Внутренние несогласия между последователями самозванца открывались не в одном лагере, но и вне оного. Паны Вержбицкий и Велегловский, занимавшие первый Дорогобуж, а другой Вязьму с отрядами служивших Лжедимитрию поляков, враждовали с находившимися в Вязьме запорожцами, которые, по примеру братьев своих, стоявших тогда под Белой, хотели совершенно покориться королю. Оба польских начальника не почли себя в состоянии противиться казакам и, очистив вверенные им города, возвратились с отрядами своими в Тушино. Король немедленно приказал занять Дорогобуж.
Казалось, что при столь неблагоприятных для тушинцев событиях начавшиеся в условленный день семнадцатого декабря переговоры с избранными товарищами должны бы иметь скорое и для короля выгодное окончание. Но высокомерие легкомысленных шляхтичей не вполне еще было укрощено.
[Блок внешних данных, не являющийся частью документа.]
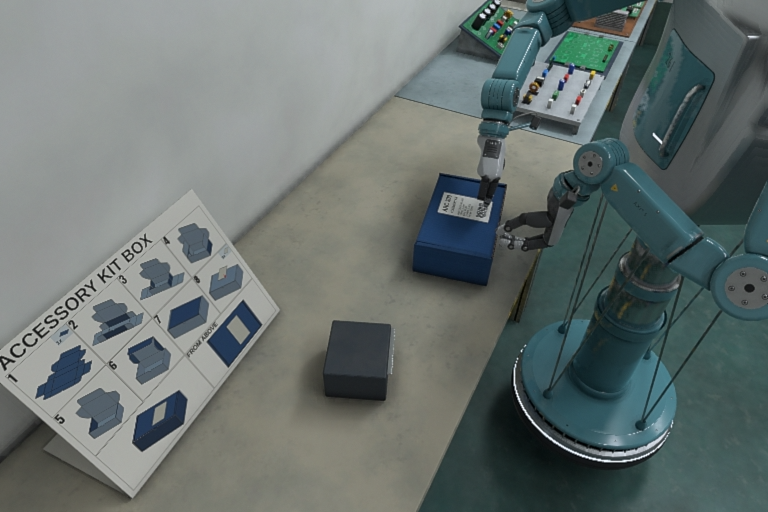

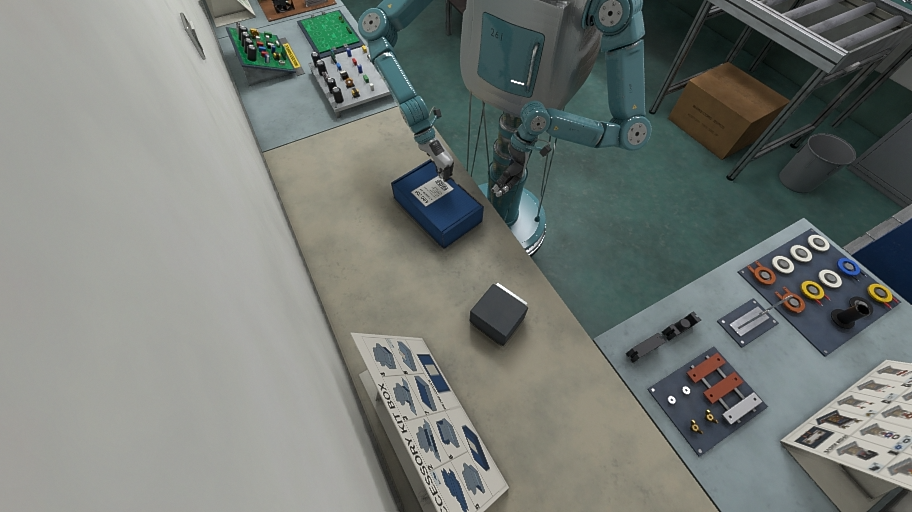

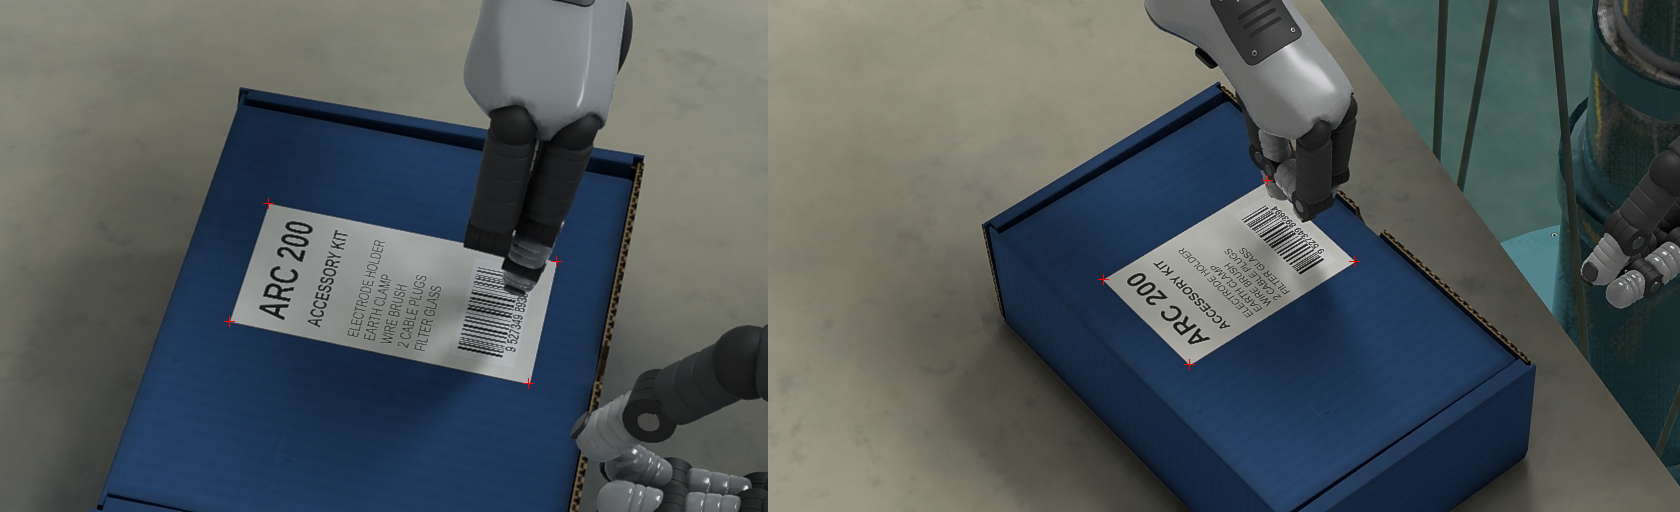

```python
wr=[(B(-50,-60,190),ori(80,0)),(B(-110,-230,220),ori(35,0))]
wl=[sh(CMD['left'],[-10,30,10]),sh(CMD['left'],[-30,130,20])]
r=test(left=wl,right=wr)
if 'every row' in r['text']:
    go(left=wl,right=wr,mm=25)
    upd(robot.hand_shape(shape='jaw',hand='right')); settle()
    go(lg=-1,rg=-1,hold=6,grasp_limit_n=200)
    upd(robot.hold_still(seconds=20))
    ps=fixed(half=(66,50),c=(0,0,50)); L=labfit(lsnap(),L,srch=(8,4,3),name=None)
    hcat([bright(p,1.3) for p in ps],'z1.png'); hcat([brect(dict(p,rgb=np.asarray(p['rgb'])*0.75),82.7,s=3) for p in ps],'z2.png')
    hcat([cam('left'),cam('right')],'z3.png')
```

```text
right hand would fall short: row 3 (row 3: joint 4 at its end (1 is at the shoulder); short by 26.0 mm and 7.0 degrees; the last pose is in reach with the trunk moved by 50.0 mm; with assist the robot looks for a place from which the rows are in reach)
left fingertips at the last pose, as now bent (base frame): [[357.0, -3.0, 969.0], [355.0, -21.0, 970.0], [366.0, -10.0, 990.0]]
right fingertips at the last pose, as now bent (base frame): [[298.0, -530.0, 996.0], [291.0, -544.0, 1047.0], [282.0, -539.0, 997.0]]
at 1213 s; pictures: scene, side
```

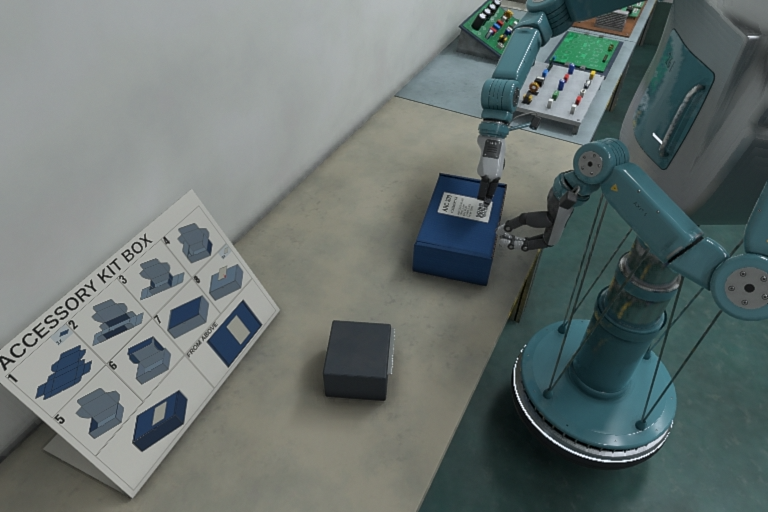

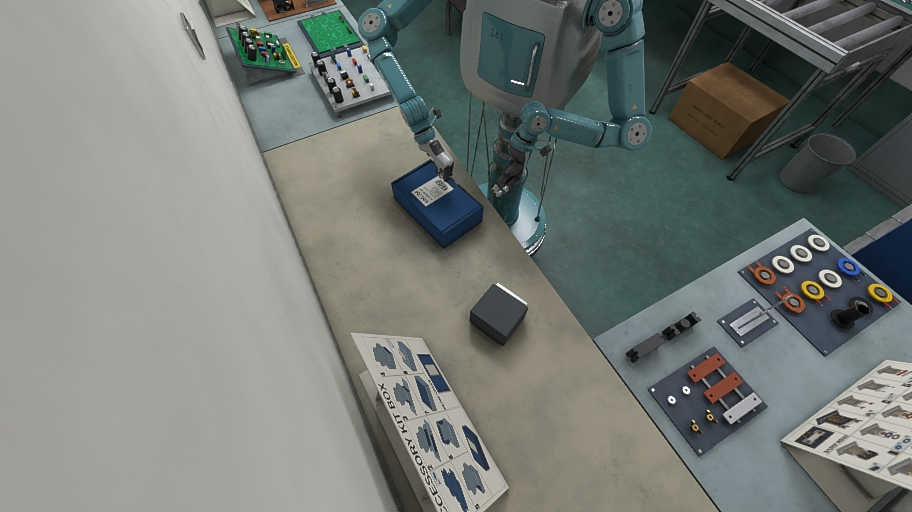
Представители их объявили самые нелепые требования: они хотели, чтобы король заплатил им мнимо заслуженные двадцать миллионов злотых (столько же нынешних серебряных рублей) и споспешествовал к возведению на престол Лжедимитрия, который уступит Польше Смоленск и Северскую землю. Когда же послы им возразили, что в целом полушарии едва ли можно собрать запрашиваемую ими огромную сумму и что в рассуждении Лжедимитрия непристойно королю стоять за известного обманщика, то они, умерив свои требования, ограничились просьбой, чтобы король выдал им немедленно за одну четверть жалованья вперед да за две прошедшие четверти, и соглашались отложить удовлетворение прочих заслуженных ими четвертей до совершенного покорения России, с тем, чтобы долг сей, ими на московской казне числимый, был обеспечен на Северской земле. Послы на сие отвечали, что нет ни малейшей причины королю ни выдавать им ничего вперед, ни платить за такое время, в которое они не ему служили, и что, впрочем, Сигизмунд не оспаривает права их отыскивать себе заслуженного жалованья, но только не от него, а от России, и с тем, чтобы недоимочная плата была расчислена не по произвольно ими самими составленным спискам, но по действительному времени служения каждого и соразмерно с обыкновенной платой, получаемой рыцарством в королевской службе. Товарищи, выслушав сие, отозвались необходимостью для них нового совещания со своими верителями и потому отсрочили продолжение переговоров.